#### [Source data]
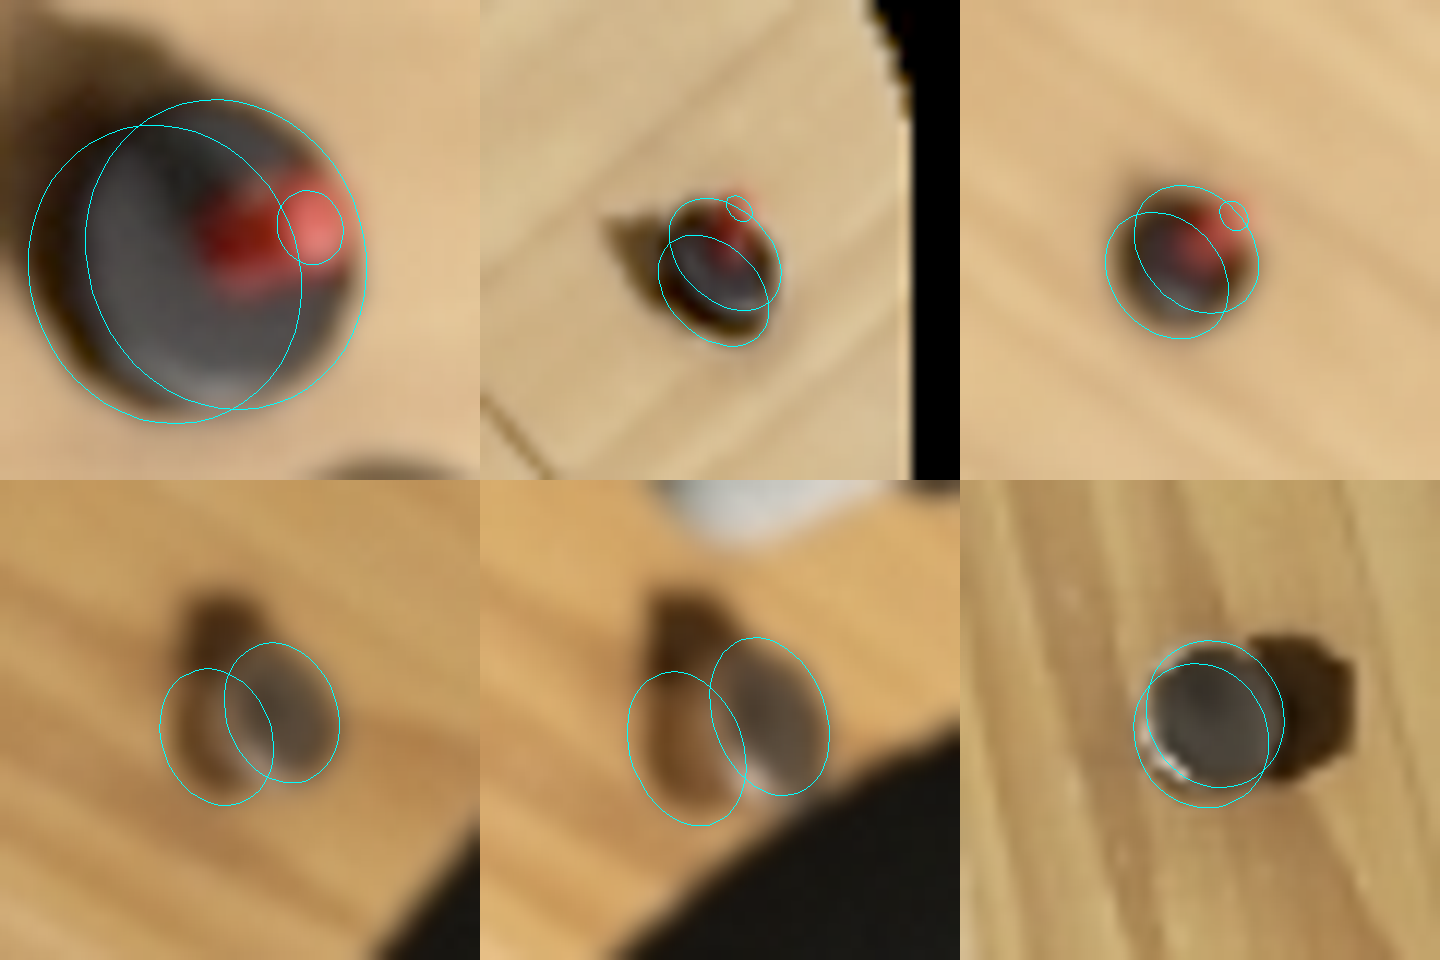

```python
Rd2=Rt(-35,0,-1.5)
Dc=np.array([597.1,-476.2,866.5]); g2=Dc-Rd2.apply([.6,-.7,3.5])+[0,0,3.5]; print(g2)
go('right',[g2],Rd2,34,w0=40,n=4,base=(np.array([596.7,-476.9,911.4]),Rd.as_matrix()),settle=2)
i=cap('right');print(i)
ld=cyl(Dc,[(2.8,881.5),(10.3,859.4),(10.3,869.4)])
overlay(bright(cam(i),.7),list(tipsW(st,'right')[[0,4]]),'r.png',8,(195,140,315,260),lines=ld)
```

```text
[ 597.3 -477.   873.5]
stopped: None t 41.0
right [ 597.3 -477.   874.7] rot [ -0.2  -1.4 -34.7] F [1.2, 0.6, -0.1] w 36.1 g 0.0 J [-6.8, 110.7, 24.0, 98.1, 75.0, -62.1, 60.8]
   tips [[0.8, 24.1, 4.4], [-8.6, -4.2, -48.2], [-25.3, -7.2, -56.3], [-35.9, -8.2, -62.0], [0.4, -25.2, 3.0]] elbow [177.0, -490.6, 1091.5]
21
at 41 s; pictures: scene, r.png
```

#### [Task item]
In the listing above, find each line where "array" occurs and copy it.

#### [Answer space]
Dc=np.array([597.1,-476.2,866.5]); g2=Dc-Rd2.apply([.6,-.7,3.5])+[0,0,3.5]; print(g2)
go('right',[g2],Rd2,34,w0=40,n=4,base=(np.array([596.7,-476.9,911.4]),Rd.as_matrix()),settle=2)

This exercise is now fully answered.